Uncertain Execution in Order-Driven Markets

So-called `latency' refers to the various small but significant time delays that occur in the course of the communications between a trader and a market. Such delays happen between the time an exchange streams market data to a trader, the time at which the trader processes the information and decides to trade, and the time at which the exchange receives and processes the order from the trader.
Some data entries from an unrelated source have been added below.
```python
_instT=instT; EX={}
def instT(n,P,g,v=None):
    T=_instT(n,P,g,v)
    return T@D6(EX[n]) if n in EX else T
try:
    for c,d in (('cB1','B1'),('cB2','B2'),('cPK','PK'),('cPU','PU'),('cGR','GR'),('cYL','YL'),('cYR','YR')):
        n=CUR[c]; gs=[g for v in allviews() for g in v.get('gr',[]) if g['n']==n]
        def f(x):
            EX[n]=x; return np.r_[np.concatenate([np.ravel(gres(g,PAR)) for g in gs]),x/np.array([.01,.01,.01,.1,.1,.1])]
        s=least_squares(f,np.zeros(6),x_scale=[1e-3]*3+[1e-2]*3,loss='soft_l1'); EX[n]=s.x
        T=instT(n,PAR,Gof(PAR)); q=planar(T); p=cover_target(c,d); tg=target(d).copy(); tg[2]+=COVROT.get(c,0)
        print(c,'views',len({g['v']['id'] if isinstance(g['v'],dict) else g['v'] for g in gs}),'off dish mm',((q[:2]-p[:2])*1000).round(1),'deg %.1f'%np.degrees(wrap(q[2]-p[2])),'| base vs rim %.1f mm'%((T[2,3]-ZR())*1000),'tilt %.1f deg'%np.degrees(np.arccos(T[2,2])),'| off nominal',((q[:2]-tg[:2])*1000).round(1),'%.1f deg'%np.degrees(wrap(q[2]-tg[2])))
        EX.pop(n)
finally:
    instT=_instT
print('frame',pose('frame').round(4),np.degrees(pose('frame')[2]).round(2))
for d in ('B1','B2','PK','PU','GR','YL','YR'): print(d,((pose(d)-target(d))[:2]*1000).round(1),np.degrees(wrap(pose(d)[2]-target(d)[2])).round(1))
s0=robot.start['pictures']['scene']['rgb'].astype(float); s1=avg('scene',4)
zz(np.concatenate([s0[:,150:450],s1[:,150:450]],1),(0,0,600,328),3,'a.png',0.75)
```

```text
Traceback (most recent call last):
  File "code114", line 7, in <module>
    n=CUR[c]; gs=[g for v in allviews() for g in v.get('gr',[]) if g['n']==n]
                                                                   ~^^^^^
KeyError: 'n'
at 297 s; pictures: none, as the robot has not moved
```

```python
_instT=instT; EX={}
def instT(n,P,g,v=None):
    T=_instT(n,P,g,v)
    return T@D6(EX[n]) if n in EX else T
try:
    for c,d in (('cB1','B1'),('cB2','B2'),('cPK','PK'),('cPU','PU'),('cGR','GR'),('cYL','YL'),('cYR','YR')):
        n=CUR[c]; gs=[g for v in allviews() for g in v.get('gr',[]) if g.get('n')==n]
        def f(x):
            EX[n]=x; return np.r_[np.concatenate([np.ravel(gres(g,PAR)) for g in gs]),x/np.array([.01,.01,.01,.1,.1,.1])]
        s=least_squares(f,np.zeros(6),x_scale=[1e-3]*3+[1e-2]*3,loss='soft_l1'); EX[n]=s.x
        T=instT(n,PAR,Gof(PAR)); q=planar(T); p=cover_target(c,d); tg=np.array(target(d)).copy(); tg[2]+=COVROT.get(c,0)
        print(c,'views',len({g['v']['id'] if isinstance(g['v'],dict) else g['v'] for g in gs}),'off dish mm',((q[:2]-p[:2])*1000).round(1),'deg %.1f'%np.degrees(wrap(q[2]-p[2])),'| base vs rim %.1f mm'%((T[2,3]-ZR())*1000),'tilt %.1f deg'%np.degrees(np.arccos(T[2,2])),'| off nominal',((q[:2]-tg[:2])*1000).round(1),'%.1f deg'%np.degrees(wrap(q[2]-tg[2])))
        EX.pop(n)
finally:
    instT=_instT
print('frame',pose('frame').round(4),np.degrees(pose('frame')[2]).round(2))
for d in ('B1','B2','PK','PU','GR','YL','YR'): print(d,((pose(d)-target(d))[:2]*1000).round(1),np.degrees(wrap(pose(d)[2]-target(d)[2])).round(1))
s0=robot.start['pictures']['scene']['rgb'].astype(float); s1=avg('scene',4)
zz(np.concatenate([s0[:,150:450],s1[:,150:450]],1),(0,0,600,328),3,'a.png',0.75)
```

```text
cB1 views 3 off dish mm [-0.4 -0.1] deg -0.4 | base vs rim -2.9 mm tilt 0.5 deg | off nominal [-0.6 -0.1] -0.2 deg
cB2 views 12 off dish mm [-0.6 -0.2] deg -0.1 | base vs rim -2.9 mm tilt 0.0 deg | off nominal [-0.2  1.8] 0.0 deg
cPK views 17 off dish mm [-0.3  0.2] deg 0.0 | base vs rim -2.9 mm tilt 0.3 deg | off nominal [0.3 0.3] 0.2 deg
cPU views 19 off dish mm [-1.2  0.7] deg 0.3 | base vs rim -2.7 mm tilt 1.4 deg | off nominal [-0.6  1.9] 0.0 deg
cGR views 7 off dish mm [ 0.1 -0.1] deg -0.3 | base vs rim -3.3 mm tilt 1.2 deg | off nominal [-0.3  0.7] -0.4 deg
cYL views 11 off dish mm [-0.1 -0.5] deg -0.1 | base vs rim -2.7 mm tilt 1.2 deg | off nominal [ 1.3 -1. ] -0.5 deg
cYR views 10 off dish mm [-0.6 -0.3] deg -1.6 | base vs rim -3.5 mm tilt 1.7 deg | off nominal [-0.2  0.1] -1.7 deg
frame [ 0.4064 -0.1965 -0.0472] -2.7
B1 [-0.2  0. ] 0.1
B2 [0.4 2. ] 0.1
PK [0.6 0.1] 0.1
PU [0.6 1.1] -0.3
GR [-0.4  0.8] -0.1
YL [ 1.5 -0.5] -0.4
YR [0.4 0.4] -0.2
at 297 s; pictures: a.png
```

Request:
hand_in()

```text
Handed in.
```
Latency is a challenge faced by all traders and is of great importance in modern financial markets. In the present work, we develop mathematical models to solve a variety of problems faced by liquidity takers regarding uncertainty in executions.

Firstly, we devise a model for computing the price that traders are willing to pay to reduce their latency. This latency-optimal strategy balances the tradeoff, over a period of time, between the costs of walking the limit order book and the percentage of orders filled. This work may lead to social benefits, since it offers a way to stop the arms race to being faster in the marketplace.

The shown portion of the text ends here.